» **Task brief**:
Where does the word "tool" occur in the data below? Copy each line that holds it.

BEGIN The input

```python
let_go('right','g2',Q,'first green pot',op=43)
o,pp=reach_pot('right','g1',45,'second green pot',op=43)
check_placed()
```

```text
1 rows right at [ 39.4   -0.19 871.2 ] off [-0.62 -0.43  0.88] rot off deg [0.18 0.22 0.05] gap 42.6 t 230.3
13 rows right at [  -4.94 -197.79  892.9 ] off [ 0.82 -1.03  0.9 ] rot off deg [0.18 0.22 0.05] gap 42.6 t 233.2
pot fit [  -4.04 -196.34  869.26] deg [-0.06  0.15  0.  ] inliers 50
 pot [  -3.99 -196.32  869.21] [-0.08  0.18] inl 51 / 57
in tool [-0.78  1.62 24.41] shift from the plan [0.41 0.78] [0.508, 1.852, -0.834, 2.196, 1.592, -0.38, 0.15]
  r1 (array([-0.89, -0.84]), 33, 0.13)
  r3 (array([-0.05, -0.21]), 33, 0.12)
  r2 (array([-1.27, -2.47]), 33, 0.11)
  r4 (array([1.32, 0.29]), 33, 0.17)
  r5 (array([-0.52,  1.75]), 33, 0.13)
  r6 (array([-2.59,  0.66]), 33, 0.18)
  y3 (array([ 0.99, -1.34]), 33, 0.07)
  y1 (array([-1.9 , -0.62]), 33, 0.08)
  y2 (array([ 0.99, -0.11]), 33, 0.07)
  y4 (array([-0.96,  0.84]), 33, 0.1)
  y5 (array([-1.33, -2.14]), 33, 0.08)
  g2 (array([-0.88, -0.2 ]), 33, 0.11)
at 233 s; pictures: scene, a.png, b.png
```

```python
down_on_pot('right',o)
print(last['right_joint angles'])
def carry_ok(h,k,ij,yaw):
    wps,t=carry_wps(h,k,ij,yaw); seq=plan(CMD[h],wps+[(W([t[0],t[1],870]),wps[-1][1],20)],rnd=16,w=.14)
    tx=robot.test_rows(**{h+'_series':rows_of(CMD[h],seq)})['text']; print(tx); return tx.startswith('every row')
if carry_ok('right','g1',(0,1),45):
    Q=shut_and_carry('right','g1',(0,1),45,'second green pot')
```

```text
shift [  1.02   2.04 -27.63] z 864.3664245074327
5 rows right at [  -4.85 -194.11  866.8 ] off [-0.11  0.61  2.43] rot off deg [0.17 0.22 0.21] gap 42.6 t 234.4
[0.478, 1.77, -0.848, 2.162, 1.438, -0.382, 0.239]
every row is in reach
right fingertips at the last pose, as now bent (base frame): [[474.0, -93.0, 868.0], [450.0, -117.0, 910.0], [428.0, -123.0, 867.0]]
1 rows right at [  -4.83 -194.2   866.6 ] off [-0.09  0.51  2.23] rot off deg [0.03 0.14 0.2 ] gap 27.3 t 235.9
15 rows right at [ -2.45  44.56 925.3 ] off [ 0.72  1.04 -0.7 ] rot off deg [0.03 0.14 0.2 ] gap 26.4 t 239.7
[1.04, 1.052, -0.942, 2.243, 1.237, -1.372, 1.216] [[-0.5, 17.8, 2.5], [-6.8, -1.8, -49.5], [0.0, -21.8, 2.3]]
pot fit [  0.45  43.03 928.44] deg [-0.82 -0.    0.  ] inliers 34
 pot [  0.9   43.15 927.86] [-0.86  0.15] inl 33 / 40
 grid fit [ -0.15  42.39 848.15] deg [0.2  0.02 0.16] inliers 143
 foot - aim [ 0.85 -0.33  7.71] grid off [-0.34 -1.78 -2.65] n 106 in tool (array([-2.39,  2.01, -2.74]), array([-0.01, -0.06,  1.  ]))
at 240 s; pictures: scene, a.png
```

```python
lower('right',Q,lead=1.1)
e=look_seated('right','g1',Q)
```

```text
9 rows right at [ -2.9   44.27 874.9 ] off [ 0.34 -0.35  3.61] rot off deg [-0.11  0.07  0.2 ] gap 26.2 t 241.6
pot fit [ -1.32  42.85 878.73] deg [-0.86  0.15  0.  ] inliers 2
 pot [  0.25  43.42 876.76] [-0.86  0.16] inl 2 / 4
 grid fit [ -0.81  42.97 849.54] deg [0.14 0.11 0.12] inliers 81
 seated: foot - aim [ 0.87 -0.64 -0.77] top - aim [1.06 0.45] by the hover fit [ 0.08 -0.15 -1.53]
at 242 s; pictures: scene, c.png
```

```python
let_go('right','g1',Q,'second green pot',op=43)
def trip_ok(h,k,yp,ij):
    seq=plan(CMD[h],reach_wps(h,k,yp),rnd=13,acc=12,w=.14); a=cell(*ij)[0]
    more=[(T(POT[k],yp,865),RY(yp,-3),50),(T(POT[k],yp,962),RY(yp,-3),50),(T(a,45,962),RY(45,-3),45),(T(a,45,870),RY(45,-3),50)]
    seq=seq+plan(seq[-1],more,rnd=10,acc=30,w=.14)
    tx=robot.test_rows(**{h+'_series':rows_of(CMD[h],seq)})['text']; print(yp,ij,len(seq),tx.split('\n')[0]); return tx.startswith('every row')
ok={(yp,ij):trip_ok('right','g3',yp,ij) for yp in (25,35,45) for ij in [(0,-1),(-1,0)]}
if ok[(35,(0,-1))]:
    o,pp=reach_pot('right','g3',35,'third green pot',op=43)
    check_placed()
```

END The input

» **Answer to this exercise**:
in tool [-0.78  1.62 24.41] shift from the plan [0.41 0.78] [0.508, 1.852, -0.834, 2.196, 1.592, -0.38, 0.15]
 foot - aim [ 0.85 -0.33  7.71] grid off [-0.34 -1.78 -2.65] n 106 in tool (array([-2.39,  2.01, -2.74]), array([-0.01, -0.06,  1.  ]))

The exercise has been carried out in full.